I became acutely aware of this problem when reading the scientific literature on dinosaurs.  
The overall picture is fairly constant (most of the time) but even that has changed as recently as 2017. Before that date there were only two types or clades of dinosaur, Ornithischia and Saurischia, but now it seems that there are three clades Ornithischia, Theropoda and Saurischia (Baron, M. G., Norman, D. B., & Barrett, P. M. (2017). A new hypothesis of dinosaur relationships and early dinosaur evolution. Nature, 543(7646), 501-506.) 

The problem is even worse for families of dinosaurs. When reading papers published over a period of 10 or more years it seems that every new fossil results in a revised cladogram. 

Part of the problem is down to the fact that some dinosaurs are know from very fragmentary fossils (sometimes a tooth and a bit of jaw bone!). 
One publication admitted the problem very clearly by stating that : “ [..] the origins of the derived bauplan of the Sauropoda remains poorly understood. This is because of an early sauropod record in which only fragmentary forms are known from rocks earlier than the Toarcian [upper lower Jurassic], as well the instability of several derived sauropodomorph taxa within a number of recent cladistic analyses” (McPhee, Yates, Choiniere, & Abdala, 2014). The situation is largely unchanged today. 

It is not only a problem for that part of the fossil record. Go on Wikipedia and look up a random dinosaur group and you will find, more often than not, several alternative cladograms to choose from. This is in part due to that fact that many fossil species of dinosaur are based on rather fragmentary specimens with some exceptions like Tyrannosaurs and Allosaurs

I came across a clear example of this when looking up Dreadnoughtus schrani.
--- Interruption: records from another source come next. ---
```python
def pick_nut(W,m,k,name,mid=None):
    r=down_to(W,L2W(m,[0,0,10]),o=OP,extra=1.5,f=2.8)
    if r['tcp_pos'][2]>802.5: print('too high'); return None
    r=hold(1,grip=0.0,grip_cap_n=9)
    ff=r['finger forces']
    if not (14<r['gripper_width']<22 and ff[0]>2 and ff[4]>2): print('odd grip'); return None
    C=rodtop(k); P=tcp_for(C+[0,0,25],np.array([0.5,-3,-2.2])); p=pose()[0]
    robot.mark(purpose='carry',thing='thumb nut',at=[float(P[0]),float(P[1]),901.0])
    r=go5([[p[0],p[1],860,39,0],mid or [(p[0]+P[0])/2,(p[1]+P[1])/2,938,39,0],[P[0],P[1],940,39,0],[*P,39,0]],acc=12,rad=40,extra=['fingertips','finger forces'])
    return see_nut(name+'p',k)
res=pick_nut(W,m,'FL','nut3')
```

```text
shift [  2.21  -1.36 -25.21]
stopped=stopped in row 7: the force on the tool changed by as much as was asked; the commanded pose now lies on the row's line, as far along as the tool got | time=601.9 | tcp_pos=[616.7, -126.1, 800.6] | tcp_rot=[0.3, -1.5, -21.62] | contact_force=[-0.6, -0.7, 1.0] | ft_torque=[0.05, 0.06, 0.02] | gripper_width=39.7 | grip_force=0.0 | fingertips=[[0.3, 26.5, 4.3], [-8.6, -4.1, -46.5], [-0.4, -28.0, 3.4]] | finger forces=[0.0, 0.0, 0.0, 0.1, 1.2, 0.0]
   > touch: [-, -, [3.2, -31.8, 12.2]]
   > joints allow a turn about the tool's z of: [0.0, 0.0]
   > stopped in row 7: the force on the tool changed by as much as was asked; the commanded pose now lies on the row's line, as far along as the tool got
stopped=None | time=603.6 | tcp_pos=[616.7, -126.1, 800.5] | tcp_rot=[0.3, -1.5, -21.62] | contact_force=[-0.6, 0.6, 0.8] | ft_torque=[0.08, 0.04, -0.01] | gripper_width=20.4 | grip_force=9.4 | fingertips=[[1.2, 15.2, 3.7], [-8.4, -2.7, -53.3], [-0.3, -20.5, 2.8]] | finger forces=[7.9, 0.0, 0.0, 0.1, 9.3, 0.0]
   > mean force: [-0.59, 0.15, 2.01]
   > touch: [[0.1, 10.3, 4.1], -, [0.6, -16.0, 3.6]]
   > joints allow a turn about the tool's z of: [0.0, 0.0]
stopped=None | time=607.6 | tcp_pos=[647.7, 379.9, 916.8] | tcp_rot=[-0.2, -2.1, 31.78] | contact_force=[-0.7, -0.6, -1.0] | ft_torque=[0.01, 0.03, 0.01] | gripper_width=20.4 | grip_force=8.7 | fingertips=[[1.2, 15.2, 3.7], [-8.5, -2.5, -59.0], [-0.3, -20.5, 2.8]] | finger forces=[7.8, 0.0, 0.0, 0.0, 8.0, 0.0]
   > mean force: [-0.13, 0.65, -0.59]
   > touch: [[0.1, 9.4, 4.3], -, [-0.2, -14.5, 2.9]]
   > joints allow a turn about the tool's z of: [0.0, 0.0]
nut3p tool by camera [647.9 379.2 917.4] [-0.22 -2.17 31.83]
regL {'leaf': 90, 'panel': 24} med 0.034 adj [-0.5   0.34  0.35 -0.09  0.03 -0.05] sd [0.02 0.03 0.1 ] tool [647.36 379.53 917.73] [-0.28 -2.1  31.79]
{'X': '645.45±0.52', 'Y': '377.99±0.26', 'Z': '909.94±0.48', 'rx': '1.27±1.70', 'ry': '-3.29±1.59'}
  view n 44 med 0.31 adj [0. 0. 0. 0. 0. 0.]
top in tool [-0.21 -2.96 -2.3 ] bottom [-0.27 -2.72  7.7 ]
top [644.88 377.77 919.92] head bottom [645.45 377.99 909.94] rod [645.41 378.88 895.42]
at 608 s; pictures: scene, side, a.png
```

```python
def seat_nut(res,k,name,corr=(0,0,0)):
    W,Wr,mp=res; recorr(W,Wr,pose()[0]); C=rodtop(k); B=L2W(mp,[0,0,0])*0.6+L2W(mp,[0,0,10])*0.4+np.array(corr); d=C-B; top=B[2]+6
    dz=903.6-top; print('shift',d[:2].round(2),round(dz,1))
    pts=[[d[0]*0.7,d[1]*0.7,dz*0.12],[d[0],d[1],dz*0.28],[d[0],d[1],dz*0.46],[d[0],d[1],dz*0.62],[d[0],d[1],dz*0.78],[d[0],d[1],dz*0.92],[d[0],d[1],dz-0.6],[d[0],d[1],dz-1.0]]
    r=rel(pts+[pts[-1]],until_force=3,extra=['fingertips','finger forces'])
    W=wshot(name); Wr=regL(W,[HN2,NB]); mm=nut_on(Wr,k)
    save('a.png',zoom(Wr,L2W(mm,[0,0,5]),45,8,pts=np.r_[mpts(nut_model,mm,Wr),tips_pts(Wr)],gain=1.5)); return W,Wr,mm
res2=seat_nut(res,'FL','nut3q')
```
The authors of the initial report tell you that this is the most complete large sauropod ever found with 45.5% of the skeleton. There is another sauropod which is 44.1 % complete and after that they are 15.2% or less.
  
You will also find odd things like basal dinosaurs which have derived features. One extreme example (but by no means not the only one) is Heterodontosuarus which has a jaw full of mammal-like teeth! 

All this notwithstanding should not result in ever changing cladograms. If evolution really did occur then the cladograms should be stable when adding new information and / or new species. 

All this suggests that we should be very careful when hearing and reading about dinosaur evolution in the popular scientific media.